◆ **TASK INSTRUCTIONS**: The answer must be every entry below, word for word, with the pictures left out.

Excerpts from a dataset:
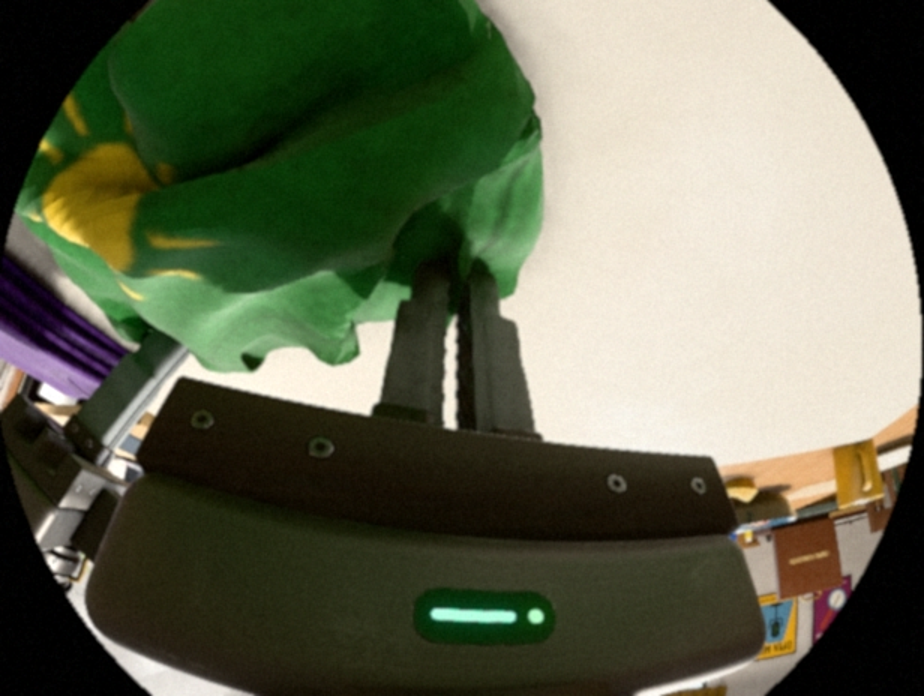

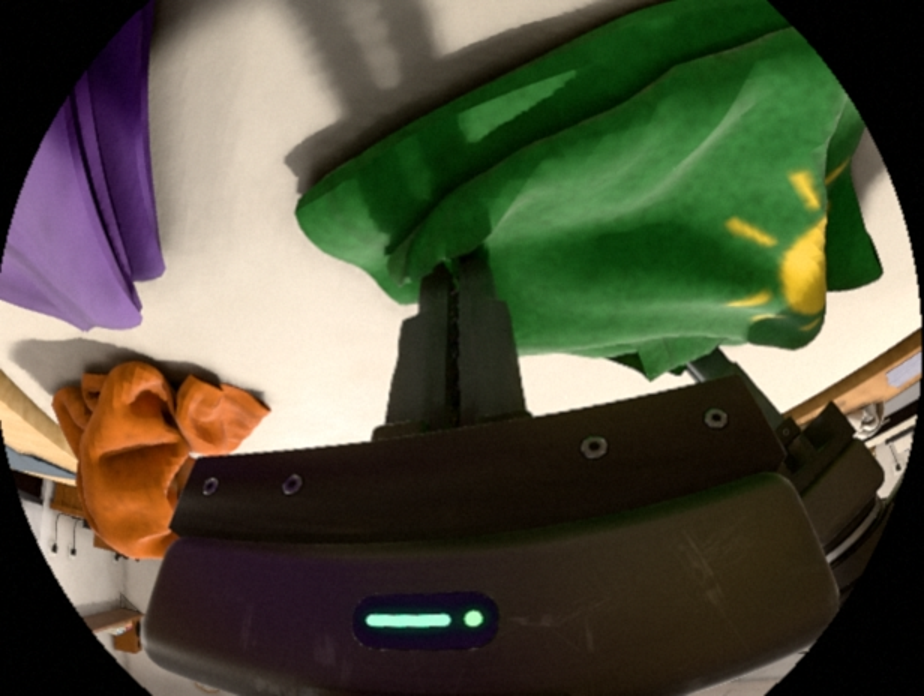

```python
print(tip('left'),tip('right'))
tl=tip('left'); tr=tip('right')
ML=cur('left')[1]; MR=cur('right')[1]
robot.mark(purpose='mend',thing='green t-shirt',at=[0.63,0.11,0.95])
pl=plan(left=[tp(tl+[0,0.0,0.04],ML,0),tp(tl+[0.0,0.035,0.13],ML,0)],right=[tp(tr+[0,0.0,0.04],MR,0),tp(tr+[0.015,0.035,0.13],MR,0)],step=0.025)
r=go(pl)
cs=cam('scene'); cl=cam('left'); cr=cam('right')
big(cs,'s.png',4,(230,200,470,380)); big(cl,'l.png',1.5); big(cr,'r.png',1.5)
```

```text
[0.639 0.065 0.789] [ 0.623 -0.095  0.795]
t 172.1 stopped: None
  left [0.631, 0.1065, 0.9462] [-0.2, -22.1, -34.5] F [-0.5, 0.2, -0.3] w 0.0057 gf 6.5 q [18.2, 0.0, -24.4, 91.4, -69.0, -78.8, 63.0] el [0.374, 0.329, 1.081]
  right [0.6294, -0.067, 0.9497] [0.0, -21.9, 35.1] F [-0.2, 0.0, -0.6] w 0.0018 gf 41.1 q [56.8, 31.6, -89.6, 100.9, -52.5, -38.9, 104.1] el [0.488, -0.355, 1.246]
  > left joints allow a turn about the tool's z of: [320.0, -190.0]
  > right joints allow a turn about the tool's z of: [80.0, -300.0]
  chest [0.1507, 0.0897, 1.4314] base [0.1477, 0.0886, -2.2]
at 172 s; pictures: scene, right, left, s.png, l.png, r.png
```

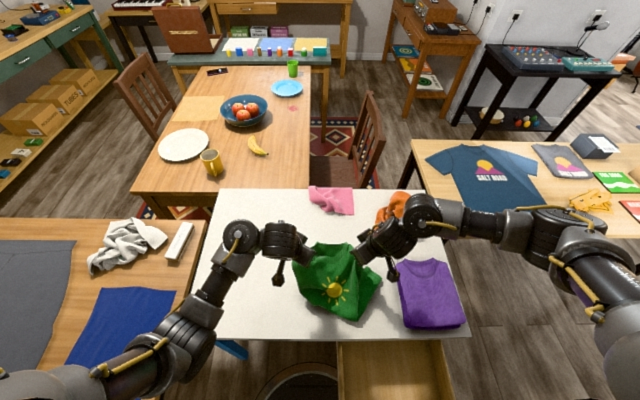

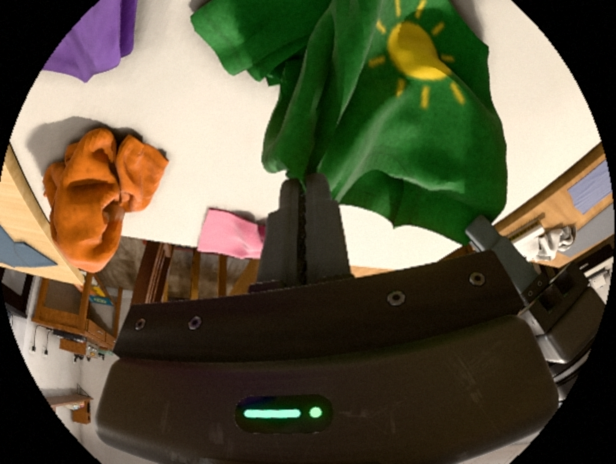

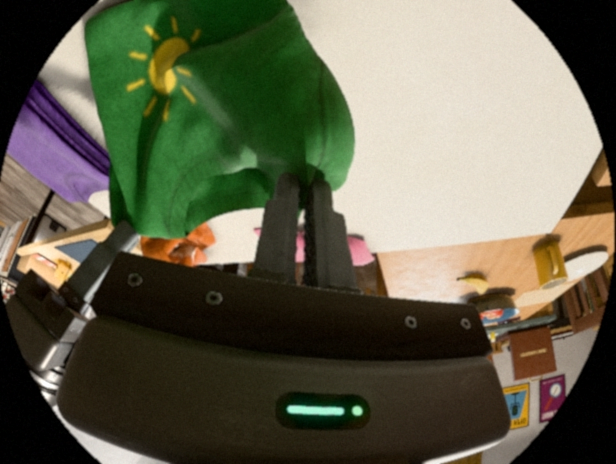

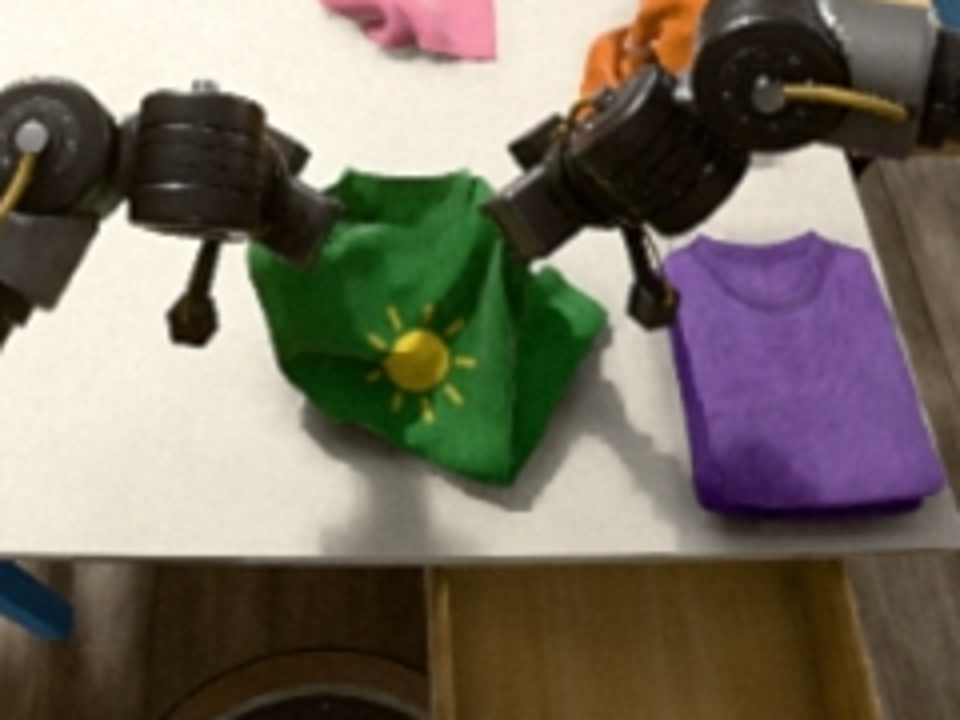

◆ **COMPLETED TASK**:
```python
print(tip('left'),tip('right'))
tl=tip('left'); tr=tip('right')
ML=cur('left')[1]; MR=cur('right')[1]
robot.mark(purpose='mend',thing='green t-shirt',at=[0.63,0.11,0.95])
pl=plan(left=[tp(tl+[0,0.0,0.04],ML,0),tp(tl+[0.0,0.035,0.13],ML,0)],right=[tp(tr+[0,0.0,0.04],MR,0),tp(tr+[0.015,0.035,0.13],MR,0)],step=0.025)
r=go(pl)
cs=cam('scene'); cl=cam('left'); cr=cam('right')
big(cs,'s.png',4,(230,200,470,380)); big(cl,'l.png',1.5); big(cr,'r.png',1.5)
```

```text
[0.639 0.065 0.789] [ 0.623 -0.095  0.795]
t 172.1 stopped: None
  left [0.631, 0.1065, 0.9462] [-0.2, -22.1, -34.5] F [-0.5, 0.2, -0.3] w 0.0057 gf 6.5 q [18.2, 0.0, -24.4, 91.4, -69.0, -78.8, 63.0] el [0.374, 0.329, 1.081]
  right [0.6294, -0.067, 0.9497] [0.0, -21.9, 35.1] F [-0.2, 0.0, -0.6] w 0.0018 gf 41.1 q [56.8, 31.6, -89.6, 100.9, -52.5, -38.9, 104.1] el [0.488, -0.355, 1.246]
  > left joints allow a turn about the tool's z of: [320.0, -190.0]
  > right joints allow a turn about the tool's z of: [80.0, -300.0]
  chest [0.1507, 0.0897, 1.4314] base [0.1477, 0.0886, -2.2]
at 172 s; pictures: scene, right, left, s.png, l.png, r.png
```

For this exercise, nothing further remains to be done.